My own research and writing has been featured in or cited by the American Historical Association, the National Council for Public History, PBS, The Conversation, and the recent Gayle King CBS special “Tulsa: An American Tragedy,” among others. I am the creator of Visualizing the Red Summer, the most comprehensive archive and classroom resource on the Red Summer of 1919, now used on five continents and a featured resource of the National Archives, National History Day, National Council on Public History, and American Historical Association among others. I have also curated numerous museum exhibits nationwide, including “H is For Hayti” about the thriving Black community in Durham, North Carolina, largely destroyed during urban renewal. I am currently working on two veins of research, one exploring the origins of class field trips and experiential place-based education in America, and the other delving into the intellectual lives of hobos.

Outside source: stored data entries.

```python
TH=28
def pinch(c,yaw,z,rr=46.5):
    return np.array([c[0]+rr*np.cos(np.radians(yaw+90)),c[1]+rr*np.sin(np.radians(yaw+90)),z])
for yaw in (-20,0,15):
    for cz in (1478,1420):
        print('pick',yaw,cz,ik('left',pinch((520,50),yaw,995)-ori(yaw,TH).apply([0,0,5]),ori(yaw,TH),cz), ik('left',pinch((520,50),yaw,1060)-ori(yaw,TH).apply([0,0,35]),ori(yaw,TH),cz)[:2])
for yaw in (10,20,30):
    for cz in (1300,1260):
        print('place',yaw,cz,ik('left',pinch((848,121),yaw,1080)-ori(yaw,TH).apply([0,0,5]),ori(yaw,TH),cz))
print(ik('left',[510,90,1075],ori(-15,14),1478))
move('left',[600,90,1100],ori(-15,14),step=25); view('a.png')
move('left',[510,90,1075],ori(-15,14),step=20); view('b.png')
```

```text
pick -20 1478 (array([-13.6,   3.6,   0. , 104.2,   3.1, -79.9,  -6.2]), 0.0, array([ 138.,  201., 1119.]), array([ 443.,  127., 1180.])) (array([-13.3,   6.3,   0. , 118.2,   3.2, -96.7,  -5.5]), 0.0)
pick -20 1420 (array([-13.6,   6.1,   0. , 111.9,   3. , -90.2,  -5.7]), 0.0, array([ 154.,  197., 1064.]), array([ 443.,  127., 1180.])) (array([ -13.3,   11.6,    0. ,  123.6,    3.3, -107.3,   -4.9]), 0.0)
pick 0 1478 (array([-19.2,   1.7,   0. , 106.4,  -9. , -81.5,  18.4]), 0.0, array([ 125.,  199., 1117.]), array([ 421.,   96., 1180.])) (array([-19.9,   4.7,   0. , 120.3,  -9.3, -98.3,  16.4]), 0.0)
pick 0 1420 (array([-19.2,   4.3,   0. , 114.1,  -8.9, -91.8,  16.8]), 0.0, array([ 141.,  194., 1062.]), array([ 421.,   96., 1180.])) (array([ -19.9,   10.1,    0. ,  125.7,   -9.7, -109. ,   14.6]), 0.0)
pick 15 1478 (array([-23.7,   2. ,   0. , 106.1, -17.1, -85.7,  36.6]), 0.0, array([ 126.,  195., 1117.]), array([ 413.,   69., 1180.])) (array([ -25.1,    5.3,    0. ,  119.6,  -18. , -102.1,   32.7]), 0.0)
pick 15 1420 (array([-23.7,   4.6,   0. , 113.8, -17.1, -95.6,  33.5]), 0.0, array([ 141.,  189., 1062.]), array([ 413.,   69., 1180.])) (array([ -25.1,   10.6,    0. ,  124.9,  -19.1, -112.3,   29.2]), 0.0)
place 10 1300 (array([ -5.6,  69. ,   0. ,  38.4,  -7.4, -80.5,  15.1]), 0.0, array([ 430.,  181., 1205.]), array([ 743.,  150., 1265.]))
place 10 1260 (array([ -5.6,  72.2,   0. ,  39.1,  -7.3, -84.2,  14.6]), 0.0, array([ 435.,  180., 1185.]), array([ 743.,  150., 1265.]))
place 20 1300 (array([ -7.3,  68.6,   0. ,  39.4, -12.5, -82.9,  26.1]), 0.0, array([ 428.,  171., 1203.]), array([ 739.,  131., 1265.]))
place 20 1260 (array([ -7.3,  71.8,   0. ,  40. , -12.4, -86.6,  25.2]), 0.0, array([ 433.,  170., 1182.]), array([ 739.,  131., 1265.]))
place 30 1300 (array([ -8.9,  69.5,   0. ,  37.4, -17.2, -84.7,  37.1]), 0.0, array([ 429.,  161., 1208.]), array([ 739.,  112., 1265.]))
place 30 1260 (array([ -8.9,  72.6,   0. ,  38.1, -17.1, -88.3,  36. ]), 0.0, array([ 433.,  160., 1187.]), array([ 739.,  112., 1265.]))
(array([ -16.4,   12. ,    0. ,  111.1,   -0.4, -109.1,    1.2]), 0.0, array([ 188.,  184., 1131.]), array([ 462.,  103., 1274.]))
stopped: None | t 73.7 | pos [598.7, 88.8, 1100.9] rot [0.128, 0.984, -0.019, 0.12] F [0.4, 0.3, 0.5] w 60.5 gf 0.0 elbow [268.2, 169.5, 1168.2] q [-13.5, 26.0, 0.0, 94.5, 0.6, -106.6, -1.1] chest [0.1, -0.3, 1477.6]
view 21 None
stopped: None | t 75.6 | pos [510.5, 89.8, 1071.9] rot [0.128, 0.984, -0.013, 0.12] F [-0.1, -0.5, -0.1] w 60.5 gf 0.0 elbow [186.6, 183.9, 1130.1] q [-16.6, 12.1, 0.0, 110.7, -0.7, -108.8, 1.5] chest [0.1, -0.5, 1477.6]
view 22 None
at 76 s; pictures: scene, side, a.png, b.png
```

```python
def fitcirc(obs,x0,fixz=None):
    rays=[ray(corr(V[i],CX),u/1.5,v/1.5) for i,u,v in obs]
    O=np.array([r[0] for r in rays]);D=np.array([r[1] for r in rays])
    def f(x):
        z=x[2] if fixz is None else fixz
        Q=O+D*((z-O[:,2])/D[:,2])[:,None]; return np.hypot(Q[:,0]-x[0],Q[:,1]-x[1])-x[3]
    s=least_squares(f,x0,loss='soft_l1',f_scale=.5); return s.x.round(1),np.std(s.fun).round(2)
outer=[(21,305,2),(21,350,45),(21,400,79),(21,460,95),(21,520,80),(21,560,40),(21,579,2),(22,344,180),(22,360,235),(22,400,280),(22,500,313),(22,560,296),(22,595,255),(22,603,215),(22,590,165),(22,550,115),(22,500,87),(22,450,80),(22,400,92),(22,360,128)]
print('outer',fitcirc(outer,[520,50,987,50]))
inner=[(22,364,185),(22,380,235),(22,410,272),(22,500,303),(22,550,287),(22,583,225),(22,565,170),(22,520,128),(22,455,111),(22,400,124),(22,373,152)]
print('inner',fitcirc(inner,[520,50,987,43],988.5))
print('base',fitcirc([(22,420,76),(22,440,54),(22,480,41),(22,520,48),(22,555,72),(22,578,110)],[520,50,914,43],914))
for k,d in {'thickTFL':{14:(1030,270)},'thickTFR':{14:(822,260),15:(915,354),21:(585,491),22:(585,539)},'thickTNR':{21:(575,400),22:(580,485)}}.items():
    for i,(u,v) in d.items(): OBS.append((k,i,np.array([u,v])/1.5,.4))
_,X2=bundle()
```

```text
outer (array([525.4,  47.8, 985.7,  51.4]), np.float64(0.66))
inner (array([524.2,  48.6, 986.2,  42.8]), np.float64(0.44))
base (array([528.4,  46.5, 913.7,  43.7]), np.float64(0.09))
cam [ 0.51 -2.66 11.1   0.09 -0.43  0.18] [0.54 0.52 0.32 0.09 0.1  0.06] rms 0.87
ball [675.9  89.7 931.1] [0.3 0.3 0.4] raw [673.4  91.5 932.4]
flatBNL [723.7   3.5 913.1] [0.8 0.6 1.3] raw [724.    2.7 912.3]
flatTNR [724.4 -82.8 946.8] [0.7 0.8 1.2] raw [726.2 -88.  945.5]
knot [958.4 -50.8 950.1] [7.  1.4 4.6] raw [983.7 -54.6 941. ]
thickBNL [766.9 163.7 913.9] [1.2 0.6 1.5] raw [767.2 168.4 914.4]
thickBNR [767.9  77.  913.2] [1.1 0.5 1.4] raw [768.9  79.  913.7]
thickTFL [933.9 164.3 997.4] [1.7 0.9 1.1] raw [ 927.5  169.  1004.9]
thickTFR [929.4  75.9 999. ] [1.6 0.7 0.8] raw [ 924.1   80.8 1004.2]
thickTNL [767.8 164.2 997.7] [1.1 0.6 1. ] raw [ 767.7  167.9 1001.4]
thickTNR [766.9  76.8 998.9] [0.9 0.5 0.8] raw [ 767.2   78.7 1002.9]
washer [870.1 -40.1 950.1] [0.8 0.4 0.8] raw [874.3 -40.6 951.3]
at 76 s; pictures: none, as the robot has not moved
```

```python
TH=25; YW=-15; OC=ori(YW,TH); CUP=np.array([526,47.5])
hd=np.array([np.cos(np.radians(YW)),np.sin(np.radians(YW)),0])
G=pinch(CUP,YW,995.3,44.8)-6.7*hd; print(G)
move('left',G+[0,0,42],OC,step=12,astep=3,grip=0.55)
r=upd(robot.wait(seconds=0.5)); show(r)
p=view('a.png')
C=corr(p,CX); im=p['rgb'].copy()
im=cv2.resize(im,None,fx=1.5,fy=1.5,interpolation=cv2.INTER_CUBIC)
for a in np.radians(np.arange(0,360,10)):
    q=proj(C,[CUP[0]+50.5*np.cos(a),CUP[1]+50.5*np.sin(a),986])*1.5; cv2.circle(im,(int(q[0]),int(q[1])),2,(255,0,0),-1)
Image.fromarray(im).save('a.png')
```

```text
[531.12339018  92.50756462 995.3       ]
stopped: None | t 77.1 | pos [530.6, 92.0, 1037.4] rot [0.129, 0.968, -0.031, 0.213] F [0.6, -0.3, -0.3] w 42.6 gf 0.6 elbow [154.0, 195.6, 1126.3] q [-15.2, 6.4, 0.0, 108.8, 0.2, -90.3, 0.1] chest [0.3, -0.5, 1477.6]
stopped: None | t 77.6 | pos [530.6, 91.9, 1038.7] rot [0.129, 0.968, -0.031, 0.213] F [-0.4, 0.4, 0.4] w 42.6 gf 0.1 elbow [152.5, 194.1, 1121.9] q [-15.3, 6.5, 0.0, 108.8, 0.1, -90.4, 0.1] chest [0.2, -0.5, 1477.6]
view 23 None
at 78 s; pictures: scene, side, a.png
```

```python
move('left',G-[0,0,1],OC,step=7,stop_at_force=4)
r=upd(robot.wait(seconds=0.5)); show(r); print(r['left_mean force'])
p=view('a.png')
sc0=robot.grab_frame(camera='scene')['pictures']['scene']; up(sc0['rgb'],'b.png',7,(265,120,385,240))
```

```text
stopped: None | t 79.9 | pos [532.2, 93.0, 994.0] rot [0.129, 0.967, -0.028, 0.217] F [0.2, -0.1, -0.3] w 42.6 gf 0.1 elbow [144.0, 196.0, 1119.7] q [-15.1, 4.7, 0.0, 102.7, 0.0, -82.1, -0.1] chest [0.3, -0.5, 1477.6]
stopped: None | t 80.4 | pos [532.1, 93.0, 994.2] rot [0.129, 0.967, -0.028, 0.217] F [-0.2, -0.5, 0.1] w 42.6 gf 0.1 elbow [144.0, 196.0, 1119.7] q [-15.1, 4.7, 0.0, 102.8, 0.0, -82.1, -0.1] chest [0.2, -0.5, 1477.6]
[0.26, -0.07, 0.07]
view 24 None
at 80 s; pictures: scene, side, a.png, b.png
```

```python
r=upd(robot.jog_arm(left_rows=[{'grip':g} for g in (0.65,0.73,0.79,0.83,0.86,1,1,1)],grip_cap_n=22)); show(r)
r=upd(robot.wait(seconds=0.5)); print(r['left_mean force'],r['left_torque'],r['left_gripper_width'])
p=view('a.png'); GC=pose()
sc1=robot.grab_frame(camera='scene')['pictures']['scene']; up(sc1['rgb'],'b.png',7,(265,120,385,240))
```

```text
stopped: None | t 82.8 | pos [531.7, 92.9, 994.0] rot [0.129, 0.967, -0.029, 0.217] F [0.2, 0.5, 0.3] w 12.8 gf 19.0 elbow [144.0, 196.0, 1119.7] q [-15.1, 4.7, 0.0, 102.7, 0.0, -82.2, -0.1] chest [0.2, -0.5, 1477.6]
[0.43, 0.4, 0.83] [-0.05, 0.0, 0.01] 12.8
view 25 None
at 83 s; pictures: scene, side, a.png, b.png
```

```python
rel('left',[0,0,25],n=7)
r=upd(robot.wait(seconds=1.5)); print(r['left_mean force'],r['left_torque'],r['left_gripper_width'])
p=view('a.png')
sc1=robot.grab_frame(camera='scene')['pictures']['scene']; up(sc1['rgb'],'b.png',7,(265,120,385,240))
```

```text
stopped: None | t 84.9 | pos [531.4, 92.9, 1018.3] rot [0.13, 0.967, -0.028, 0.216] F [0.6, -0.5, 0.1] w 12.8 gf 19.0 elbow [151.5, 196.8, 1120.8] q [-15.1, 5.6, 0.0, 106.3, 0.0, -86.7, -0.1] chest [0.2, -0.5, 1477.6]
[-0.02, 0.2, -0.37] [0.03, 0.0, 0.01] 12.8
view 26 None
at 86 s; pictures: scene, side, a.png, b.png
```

In my current role at the McGillicuddy Humanities Center, I advise, support, and celebrate the research of students and faculty working across the humanities and arts, and help scholars form interdisciplinary partnerships. I also work in grant making and grant writing to allow other scholars’ big ideas to come to fruition, and produce dozens of MHC events annually. I additionally hold a second appointment in outreach and research for the Theodore Roosevelt Center and Digital Library connecting the public with archival resources through social media, blogs, and digital exhibits/visualizations.